ON VIEW AT TATE

Tate Britain Rehang – Opened to the public on May 24, 2023
Tate Britain has completed a rehang of the world’s greatest collection of British art; the first time in ten years that the gallery’s free displays have been presented anew. Visitors can now discover over 800 works by over 350 artists spanning six centuries. Much-loved and iconic works – from John Everett Millais’ Ophelia and David Hockney’s A Bigger Splash to Barbara Hepworth’s Pelagos and Chris Ofili’s No Woman, No Cry – are joined by a host of new discoveries and additions. Reflecting the growing diversity of Tate’s collection, the displays feature 200 works which were acquired after the millennium. These include 70 works which entered the collection in the past 5 years alone, from grand Tudor portraits to contemporary installations.

Isaac Julien at Tate Britain until August 20, 2023
This ambitious solo exhibition reveals the scope of Isaac Julien’s pioneering work in film and installation from the early 1980s through to the present day. The exhibition highlights Julien’s critical thinking and the way his work breaks down barriers between different artistic disciplines, drawing from film, dance, photography, music, theatre, painting and sculpture by utilizing the themes of desire, history and culture.

Hilma af Klint and Piet Mondrian at Tate Modern until September 3, 2023
This is a unique opportunity to discover the visionary work of Swedish painter Hilma af Klint and experience Dutch painter Piet Mondrian’s influential art in a new light. At the heart of both of their artistic journeys was a shared desire to understand the forces behind life on earth.

Best known for his abstract work, Mondrian in fact began his career – like af Klint – as a landscape painter. Alongside Mondrian’s abstract compositions, you will see the rarely exhibited paintings of flowers he continued to create throughout his life. Also on display will be enigmatic works by af Klint in which natural forms become a pathway to abstraction. Both artists shared an interest in new ideas of scientific discovery, spirituality and philosophy. Af Klint was also a medium, and this exhibition showcases the large-scale, otherworldly paintings she believed were commissioned by higher powers.

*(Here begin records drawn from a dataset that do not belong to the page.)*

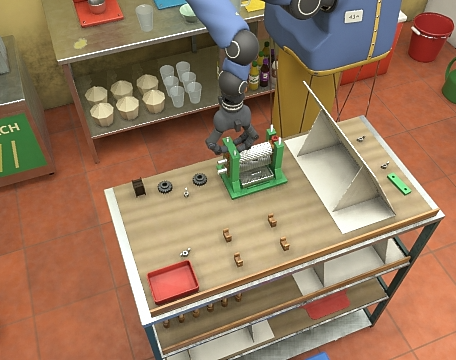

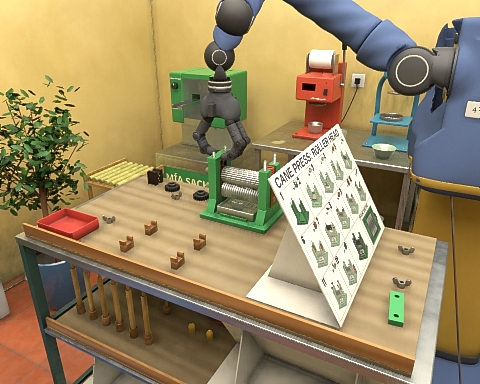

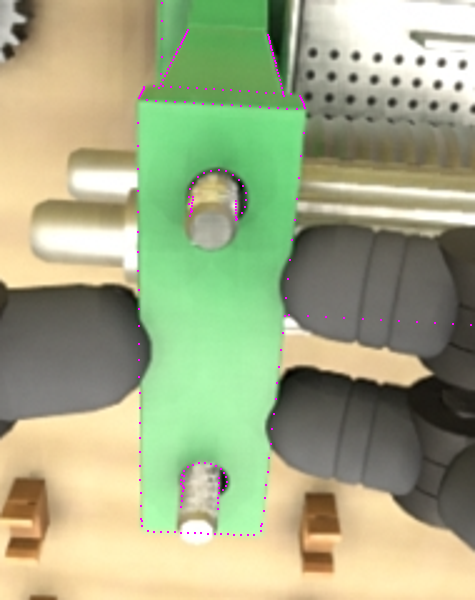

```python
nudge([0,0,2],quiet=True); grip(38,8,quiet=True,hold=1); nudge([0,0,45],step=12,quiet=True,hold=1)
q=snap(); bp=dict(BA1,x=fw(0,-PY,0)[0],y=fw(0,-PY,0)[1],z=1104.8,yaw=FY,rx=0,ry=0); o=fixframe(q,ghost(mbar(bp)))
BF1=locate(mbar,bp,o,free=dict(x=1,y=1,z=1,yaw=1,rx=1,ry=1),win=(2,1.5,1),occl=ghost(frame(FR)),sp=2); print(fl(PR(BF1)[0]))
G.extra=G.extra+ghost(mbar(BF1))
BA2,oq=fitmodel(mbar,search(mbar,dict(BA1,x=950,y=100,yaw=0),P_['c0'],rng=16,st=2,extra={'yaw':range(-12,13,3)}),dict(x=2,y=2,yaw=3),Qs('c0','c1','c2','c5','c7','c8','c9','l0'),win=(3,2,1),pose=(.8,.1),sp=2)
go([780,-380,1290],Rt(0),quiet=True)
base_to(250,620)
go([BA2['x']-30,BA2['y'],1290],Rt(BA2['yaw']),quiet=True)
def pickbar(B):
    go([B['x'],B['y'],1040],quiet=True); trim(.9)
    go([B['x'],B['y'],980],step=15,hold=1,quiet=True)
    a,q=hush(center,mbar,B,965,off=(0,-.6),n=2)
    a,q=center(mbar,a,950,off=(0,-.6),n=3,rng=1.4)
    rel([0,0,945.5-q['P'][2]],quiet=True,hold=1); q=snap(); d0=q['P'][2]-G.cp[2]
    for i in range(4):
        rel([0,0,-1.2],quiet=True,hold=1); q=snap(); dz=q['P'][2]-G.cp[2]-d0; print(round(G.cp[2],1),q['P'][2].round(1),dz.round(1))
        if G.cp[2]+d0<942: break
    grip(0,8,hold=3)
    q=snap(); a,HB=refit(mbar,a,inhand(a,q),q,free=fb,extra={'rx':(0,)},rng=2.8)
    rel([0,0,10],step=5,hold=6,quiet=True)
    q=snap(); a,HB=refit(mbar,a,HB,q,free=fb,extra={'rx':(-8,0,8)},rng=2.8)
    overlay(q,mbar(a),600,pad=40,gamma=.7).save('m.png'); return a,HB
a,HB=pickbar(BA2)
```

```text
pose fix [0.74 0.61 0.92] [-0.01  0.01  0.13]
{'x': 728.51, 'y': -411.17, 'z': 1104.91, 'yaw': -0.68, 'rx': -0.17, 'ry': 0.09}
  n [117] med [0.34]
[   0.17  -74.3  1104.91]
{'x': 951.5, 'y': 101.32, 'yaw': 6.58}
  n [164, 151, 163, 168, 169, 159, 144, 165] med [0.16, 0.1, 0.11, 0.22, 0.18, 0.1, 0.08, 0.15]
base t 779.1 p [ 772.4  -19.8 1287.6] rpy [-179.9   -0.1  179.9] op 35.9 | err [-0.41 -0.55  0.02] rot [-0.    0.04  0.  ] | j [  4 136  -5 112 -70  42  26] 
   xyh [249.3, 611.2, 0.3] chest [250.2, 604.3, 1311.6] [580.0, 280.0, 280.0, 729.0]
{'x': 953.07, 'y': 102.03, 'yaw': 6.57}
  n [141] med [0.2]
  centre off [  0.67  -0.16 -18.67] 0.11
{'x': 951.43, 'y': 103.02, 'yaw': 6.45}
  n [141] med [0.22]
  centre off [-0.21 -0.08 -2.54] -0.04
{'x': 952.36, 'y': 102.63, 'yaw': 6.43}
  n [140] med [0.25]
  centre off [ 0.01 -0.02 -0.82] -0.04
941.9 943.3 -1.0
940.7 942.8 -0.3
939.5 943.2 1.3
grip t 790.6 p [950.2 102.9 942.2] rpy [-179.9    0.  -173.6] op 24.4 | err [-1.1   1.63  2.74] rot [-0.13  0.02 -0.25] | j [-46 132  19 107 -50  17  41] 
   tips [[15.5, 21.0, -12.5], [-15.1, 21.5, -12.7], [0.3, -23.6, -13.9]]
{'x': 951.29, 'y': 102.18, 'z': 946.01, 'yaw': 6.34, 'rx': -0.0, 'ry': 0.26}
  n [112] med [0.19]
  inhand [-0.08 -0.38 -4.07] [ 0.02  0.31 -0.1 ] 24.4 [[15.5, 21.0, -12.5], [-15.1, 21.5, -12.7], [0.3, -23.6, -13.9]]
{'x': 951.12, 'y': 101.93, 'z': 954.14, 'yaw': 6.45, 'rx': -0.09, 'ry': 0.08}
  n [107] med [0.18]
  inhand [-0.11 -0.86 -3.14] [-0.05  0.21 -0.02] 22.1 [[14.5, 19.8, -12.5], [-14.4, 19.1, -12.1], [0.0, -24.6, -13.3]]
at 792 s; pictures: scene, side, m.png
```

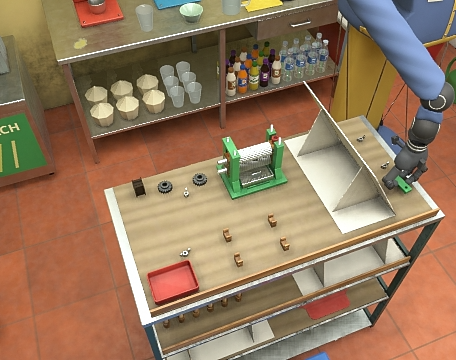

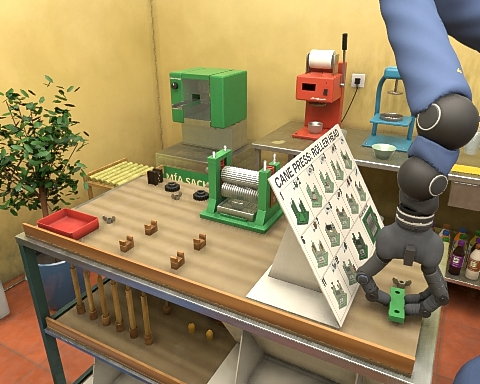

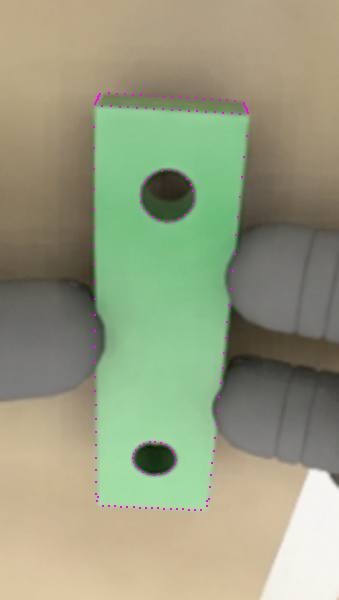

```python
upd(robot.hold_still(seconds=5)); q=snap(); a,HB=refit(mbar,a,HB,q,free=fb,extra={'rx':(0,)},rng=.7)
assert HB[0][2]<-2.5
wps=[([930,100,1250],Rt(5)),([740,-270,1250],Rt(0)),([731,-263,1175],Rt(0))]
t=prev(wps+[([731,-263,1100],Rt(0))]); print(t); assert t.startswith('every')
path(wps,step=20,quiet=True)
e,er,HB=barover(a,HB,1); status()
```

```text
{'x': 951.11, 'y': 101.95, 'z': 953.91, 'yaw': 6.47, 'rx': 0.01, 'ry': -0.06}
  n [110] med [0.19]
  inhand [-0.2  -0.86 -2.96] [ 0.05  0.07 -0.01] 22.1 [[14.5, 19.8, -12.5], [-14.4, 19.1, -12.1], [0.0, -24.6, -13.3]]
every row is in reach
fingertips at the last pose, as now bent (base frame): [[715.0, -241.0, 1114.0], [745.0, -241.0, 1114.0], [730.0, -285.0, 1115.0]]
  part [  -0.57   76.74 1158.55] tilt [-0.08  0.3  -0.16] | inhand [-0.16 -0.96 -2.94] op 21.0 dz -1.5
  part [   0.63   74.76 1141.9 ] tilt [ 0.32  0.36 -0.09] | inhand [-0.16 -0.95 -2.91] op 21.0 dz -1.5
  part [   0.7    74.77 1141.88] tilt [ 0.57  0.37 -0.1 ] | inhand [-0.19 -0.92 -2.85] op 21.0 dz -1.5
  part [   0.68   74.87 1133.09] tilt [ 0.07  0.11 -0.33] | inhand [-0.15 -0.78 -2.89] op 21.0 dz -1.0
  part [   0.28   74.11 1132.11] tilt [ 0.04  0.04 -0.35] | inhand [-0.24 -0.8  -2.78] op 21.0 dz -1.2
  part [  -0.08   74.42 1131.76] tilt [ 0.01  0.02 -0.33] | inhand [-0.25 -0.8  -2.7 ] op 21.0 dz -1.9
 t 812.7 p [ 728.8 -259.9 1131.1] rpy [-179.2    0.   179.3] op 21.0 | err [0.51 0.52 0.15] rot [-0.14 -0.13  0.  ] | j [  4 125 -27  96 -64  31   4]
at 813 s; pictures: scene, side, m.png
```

Tate Liverpool and Liverpool Biennial – June 10, 2023 to September 17, 2023
The Liverpool Biennial is the UK’s largest contemporary visual arts festival which takes place across Liverpool’s public spaces, galleries and museums, including Tate Liverpool. The 12th edition of the Biennial is titled uMoya: The Sacred Return of Lost Things and addresses the history and temperament of the city of Liverpool and is a call for ancestral and indigenous forms of knowledge, wisdom and healing. In the isiZulu language, uMoya means spirit, breath, air, climate and wind.

The artists on display at Tate Liverpool explore the space between life and death and how to work through ancestral pain towards healing. Highlights include Isabel do Rosário’s largescale textile pieces, exhibited for the first time outside of Brazil, the first showing of Edgar Calel’s Ru k’ ox k’ob’el jun ojer etemab’el (The Echo of an Ancient Form of Knowledge) 2021 and Torkwase Dyson’s monumental Liquid A Place 2021 which directly converses with the brutal histories of the water and docks which surround the gallery. The display also includes work by Fátima Rodrigo Gonzales, Francis Offman, Gala Porras-Kim, Guadalupe Maravilla, Lubaina Himid, Nolan Oswald Dennis, Pamela Phatsimo Sunstrum, and Shannon Alonzo.